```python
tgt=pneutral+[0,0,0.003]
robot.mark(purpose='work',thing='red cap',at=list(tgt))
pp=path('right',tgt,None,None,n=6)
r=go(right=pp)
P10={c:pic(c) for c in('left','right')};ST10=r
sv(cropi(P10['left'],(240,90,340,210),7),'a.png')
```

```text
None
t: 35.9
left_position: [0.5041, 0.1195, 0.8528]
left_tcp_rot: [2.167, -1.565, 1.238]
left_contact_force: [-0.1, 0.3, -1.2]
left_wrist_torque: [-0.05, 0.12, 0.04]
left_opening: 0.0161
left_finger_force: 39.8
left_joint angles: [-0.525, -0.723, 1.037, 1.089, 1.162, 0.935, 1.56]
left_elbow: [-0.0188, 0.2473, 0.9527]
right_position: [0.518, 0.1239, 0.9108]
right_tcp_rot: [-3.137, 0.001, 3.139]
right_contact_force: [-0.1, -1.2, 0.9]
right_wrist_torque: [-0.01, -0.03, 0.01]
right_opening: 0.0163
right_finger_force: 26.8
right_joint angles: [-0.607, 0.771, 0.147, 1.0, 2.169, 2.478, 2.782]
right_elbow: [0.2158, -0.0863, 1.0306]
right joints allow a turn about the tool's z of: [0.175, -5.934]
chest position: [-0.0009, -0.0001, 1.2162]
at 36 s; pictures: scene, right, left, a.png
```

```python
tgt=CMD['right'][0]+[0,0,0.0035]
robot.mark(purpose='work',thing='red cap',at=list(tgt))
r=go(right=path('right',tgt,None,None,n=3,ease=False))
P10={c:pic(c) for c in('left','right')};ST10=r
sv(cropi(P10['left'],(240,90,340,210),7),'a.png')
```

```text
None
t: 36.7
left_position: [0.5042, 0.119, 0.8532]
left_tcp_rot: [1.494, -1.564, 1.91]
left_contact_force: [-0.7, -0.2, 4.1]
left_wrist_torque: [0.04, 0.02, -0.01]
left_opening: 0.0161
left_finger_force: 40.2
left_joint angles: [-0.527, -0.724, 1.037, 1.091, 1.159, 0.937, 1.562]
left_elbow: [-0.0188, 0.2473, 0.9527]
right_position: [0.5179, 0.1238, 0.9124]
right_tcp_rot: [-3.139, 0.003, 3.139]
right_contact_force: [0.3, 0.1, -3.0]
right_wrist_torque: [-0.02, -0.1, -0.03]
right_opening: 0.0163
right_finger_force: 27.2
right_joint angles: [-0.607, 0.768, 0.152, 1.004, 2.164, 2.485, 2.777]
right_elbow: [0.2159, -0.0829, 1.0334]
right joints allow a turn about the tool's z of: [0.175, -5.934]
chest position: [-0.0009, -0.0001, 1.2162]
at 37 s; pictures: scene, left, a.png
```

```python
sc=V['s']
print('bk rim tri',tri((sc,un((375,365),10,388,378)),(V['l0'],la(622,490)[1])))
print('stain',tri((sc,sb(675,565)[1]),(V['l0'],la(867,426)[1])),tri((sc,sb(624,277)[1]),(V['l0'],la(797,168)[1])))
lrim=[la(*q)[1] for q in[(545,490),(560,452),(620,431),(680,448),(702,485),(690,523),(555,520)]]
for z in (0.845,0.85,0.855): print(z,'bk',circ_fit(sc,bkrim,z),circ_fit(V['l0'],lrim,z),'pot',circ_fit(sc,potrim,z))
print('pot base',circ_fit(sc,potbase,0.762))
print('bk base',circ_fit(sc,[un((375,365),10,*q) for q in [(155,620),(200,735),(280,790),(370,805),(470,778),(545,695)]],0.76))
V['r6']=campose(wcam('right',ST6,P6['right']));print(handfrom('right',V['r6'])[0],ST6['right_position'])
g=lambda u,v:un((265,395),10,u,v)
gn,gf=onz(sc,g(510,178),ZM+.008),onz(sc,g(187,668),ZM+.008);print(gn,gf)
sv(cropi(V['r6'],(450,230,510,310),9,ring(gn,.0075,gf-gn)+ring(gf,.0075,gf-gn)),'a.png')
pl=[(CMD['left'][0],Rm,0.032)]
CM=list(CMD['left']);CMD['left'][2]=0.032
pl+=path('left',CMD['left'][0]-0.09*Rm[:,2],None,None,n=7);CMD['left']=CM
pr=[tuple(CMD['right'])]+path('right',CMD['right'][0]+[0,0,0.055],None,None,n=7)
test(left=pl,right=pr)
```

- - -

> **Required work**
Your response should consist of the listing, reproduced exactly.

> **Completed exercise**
```python
tgt=pneutral+[0,0,0.003]
robot.mark(purpose='work',thing='red cap',at=list(tgt))
pp=path('right',tgt,None,None,n=6)
r=go(right=pp)
P10={c:pic(c) for c in('left','right')};ST10=r
sv(cropi(P10['left'],(240,90,340,210),7),'a.png')
```

```text
None
t: 35.9
left_position: [0.5041, 0.1195, 0.8528]
left_tcp_rot: [2.167, -1.565, 1.238]
left_contact_force: [-0.1, 0.3, -1.2]
left_wrist_torque: [-0.05, 0.12, 0.04]
left_opening: 0.0161
left_finger_force: 39.8
left_joint angles: [-0.525, -0.723, 1.037, 1.089, 1.162, 0.935, 1.56]
left_elbow: [-0.0188, 0.2473, 0.9527]
right_position: [0.518, 0.1239, 0.9108]
right_tcp_rot: [-3.137, 0.001, 3.139]
right_contact_force: [-0.1, -1.2, 0.9]
right_wrist_torque: [-0.01, -0.03, 0.01]
right_opening: 0.0163
right_finger_force: 26.8
right_joint angles: [-0.607, 0.771, 0.147, 1.0, 2.169, 2.478, 2.782]
right_elbow: [0.2158, -0.0863, 1.0306]
right joints allow a turn about the tool's z of: [0.175, -5.934]
chest position: [-0.0009, -0.0001, 1.2162]
at 36 s; pictures: scene, right, left, a.png
```

```python
tgt=CMD['right'][0]+[0,0,0.0035]
robot.mark(purpose='work',thing='red cap',at=list(tgt))
r=go(right=path('right',tgt,None,None,n=3,ease=False))
P10={c:pic(c) for c in('left','right')};ST10=r
sv(cropi(P10['left'],(240,90,340,210),7),'a.png')
```

```text
None
t: 36.7
left_position: [0.5042, 0.119, 0.8532]
left_tcp_rot: [1.494, -1.564, 1.91]
left_contact_force: [-0.7, -0.2, 4.1]
left_wrist_torque: [0.04, 0.02, -0.01]
left_opening: 0.0161
left_finger_force: 40.2
left_joint angles: [-0.527, -0.724, 1.037, 1.091, 1.159, 0.937, 1.562]
left_elbow: [-0.0188, 0.2473, 0.9527]
right_position: [0.5179, 0.1238, 0.9124]
right_tcp_rot: [-3.139, 0.003, 3.139]
right_contact_force: [0.3, 0.1, -3.0]
right_wrist_torque: [-0.02, -0.1, -0.03]
right_opening: 0.0163
right_finger_force: 27.2
right_joint angles: [-0.607, 0.768, 0.152, 1.004, 2.164, 2.485, 2.777]
right_elbow: [0.2159, -0.0829, 1.0334]
right joints allow a turn about the tool's z of: [0.175, -5.934]
chest position: [-0.0009, -0.0001, 1.2162]
at 37 s; pictures: scene, left, a.png
```

```python
sc=V['s']
print('bk rim tri',tri((sc,un((375,365),10,388,378)),(V['l0'],la(622,490)[1])))
print('stain',tri((sc,sb(675,565)[1]),(V['l0'],la(867,426)[1])),tri((sc,sb(624,277)[1]),(V['l0'],la(797,168)[1])))
lrim=[la(*q)[1] for q in[(545,490),(560,452),(620,431),(680,448),(702,485),(690,523),(555,520)]]
for z in (0.845,0.85,0.855): print(z,'bk',circ_fit(sc,bkrim,z),circ_fit(V['l0'],lrim,z),'pot',circ_fit(sc,potrim,z))
print('pot base',circ_fit(sc,potbase,0.762))
print('bk base',circ_fit(sc,[un((375,365),10,*q) for q in [(155,620),(200,735),(280,790),(370,805),(470,778),(545,695)]],0.76))
V['r6']=campose(wcam('right',ST6,P6['right']));print(handfrom('right',V['r6'])[0],ST6['right_position'])
g=lambda u,v:un((265,395),10,u,v)
gn,gf=onz(sc,g(510,178),ZM+.008),onz(sc,g(187,668),ZM+.008);print(gn,gf)
sv(cropi(V['r6'],(450,230,510,310),9,ring(gn,.0075,gf-gn)+ring(gf,.0075,gf-gn)),'a.png')
pl=[(CMD['left'][0],Rm,0.032)]
CM=list(CMD['left']);CMD['left'][2]=0.032
pl+=path('left',CMD['left'][0]-0.09*Rm[:,2],None,None,n=7);CMD['left']=CM
pr=[tuple(CMD['right'])]+path('right',CMD['right'][0]+[0,0,0.055],None,None,n=7)
test(left=pl,right=pr)
```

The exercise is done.